In this work, we propose a facile route to obtain BiOBr/ graphite-like C3N4 hybrid material, which was constructed by in situ depositing BiOBr onto the surface of g-C3N4 as a template via self-assembly procedure at room temperature. This method describes the use of g-C3N4/BiOBr nanocomposite for the superior photocatalytic performances under visible light excitation (λ > 420 nm). The crystalline phase, morphology, textile structure and components of the samples were studied by several tools such as X-ray diffraction, transmission electron microscopy, N2 adsorption–desorption, energy dispersive X-ray spectrum, Fourier transform infrared spectroscopy and Raman spectroscopy. The optical, photoelectrochemical properties and band structure were measured by ultraviolet–visible diffuse reflectance spectroscopy, steady-state photoluminescence spectra, photocurrent response analysis, electrochemical impedance spectra and valence-band X-ray photoelectron spectroscopy techniques, respectively. In addition, the catalytic activities of the hetero-structural material were broadly investigated and compared with single BiOBr or g-C3N4 alone in the same reaction. The as-obtained BiOBr/g-C3N4 composite showed distinctive advantages over BiOBr alone and universality for various substrate, i.e., dichloronaphthol degradation and reduction efficiency of Cr (VI) over BiOBr/g-C3N4 was increased by up to 3 and 2.5 times, respectively. The enhanced photocatalytic activity of the as-prepared BiOBr/g-C3N4 complex was mainly contributed to the effective charge transfer, which can further cause the establishment of the internal electric field in the interface between BiOBr and g-C3N4 to boost the space charge separation.

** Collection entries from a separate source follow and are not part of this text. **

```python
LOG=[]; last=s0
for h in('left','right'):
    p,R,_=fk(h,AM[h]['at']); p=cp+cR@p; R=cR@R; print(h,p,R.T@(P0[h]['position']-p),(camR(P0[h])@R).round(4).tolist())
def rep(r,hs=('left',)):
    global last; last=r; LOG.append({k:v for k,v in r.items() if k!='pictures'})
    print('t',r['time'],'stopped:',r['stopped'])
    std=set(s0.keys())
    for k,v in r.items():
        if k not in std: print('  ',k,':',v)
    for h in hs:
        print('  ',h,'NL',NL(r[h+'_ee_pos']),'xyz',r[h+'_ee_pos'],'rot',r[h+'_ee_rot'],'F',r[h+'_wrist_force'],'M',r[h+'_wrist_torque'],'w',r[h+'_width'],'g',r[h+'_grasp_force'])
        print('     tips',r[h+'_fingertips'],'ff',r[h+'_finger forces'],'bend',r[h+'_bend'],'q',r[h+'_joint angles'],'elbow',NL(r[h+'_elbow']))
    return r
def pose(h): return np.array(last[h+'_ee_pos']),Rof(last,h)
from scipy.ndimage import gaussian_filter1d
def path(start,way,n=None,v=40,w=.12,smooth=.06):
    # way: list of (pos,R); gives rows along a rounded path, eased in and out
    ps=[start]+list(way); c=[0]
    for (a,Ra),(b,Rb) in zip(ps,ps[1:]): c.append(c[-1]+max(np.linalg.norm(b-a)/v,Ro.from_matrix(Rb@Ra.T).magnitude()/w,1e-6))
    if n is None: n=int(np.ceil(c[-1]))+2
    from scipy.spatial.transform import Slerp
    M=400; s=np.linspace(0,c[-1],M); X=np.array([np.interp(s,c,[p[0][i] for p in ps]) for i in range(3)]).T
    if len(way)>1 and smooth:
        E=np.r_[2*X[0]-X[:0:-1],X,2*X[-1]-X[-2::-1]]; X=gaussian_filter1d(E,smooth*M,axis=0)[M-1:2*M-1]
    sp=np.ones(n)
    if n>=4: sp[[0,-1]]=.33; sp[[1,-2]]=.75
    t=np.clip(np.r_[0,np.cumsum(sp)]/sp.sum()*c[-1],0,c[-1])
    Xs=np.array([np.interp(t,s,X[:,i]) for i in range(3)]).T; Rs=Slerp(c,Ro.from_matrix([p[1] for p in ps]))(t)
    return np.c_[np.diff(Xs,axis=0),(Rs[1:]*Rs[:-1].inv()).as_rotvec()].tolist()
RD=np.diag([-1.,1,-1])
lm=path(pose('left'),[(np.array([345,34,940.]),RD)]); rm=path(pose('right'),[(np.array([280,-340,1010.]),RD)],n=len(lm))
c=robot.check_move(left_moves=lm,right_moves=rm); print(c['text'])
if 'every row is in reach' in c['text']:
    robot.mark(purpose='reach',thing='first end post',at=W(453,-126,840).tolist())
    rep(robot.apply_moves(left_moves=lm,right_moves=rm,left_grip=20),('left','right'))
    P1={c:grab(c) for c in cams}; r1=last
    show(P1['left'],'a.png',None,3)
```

This work gives a new route for designing high efficient semiconductor hybrid photocatalyst with broad absorption region as well as quick charge separation.

Keywords

BiOBr Graphite-like C3N4 Self-assembly Photoelectrochemical Internal electric field 

Notes

Acknowledgements

This work was supported by Natural Science Foundation of Hubei Province of China (Project No. 2011CDB148) and the Fundamental Research Funds for the Central Universities (Project no: 2013QC026).

Supplementary material

13738_2018_1559_MOESM1_ESM.doc (7.1 mb)
Supplementary material 1 (DOC 7307 KB)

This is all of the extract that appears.